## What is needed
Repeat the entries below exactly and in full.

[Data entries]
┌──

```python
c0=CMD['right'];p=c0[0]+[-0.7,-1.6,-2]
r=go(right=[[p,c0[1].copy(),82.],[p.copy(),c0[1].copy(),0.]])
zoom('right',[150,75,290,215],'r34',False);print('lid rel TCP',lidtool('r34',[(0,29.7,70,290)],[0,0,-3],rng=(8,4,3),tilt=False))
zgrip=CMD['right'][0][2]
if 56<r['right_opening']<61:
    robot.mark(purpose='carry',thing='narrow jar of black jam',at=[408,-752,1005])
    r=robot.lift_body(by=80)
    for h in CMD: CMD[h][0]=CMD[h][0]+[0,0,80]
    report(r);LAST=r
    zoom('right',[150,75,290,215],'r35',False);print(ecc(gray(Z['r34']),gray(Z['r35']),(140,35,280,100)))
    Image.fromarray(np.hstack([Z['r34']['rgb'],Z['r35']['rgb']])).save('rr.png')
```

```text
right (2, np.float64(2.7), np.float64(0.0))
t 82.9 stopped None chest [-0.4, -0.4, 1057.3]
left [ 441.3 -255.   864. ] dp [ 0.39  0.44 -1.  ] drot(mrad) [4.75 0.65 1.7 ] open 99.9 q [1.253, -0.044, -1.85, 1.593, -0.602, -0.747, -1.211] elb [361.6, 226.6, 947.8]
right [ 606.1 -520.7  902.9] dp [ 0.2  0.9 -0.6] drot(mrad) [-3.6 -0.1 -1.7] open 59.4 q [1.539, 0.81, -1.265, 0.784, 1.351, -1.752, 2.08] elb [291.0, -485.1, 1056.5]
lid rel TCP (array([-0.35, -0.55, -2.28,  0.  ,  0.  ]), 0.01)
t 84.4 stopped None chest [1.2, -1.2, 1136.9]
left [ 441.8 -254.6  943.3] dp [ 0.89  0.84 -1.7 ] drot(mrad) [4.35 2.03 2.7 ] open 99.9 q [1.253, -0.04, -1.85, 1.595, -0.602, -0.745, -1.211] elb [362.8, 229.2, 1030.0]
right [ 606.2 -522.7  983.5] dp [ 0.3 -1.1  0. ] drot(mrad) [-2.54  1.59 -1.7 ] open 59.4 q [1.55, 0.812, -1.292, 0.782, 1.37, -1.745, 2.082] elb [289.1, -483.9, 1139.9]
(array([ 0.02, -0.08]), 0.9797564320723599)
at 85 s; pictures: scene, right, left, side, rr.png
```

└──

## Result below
```python
c0=CMD['right'];p=c0[0]+[-0.7,-1.6,-2]
r=go(right=[[p,c0[1].copy(),82.],[p.copy(),c0[1].copy(),0.]])
zoom('right',[150,75,290,215],'r34',False);print('lid rel TCP',lidtool('r34',[(0,29.7,70,290)],[0,0,-3],rng=(8,4,3),tilt=False))
zgrip=CMD['right'][0][2]
if 56<r['right_opening']<61:
    robot.mark(purpose='carry',thing='narrow jar of black jam',at=[408,-752,1005])
    r=robot.lift_body(by=80)
    for h in CMD: CMD[h][0]=CMD[h][0]+[0,0,80]
    report(r);LAST=r
    zoom('right',[150,75,290,215],'r35',False);print(ecc(gray(Z['r34']),gray(Z['r35']),(140,35,280,100)))
    Image.fromarray(np.hstack([Z['r34']['rgb'],Z['r35']['rgb']])).save('rr.png')
```

```text
right (2, np.float64(2.7), np.float64(0.0))
t 82.9 stopped None chest [-0.4, -0.4, 1057.3]
left [ 441.3 -255.   864. ] dp [ 0.39  0.44 -1.  ] drot(mrad) [4.75 0.65 1.7 ] open 99.9 q [1.253, -0.044, -1.85, 1.593, -0.602, -0.747, -1.211] elb [361.6, 226.6, 947.8]
right [ 606.1 -520.7  902.9] dp [ 0.2  0.9 -0.6] drot(mrad) [-3.6 -0.1 -1.7] open 59.4 q [1.539, 0.81, -1.265, 0.784, 1.351, -1.752, 2.08] elb [291.0, -485.1, 1056.5]
lid rel TCP (array([-0.35, -0.55, -2.28,  0.  ,  0.  ]), 0.01)
t 84.4 stopped None chest [1.2, -1.2, 1136.9]
left [ 441.8 -254.6  943.3] dp [ 0.89  0.84 -1.7 ] drot(mrad) [4.35 2.03 2.7 ] open 99.9 q [1.253, -0.04, -1.85, 1.595, -0.602, -0.745, -1.211] elb [362.8, 229.2, 1030.0]
right [ 606.2 -522.7  983.5] dp [ 0.3 -1.1  0. ] drot(mrad) [-2.54  1.59 -1.7 ] open 59.4 q [1.55, 0.812, -1.292, 0.782, 1.37, -1.745, 2.082] elb [289.1, -483.9, 1139.9]
(array([ 0.02, -0.08]), 0.9797564320723599)
at 85 s; pictures: scene, right, left, side, rr.png
```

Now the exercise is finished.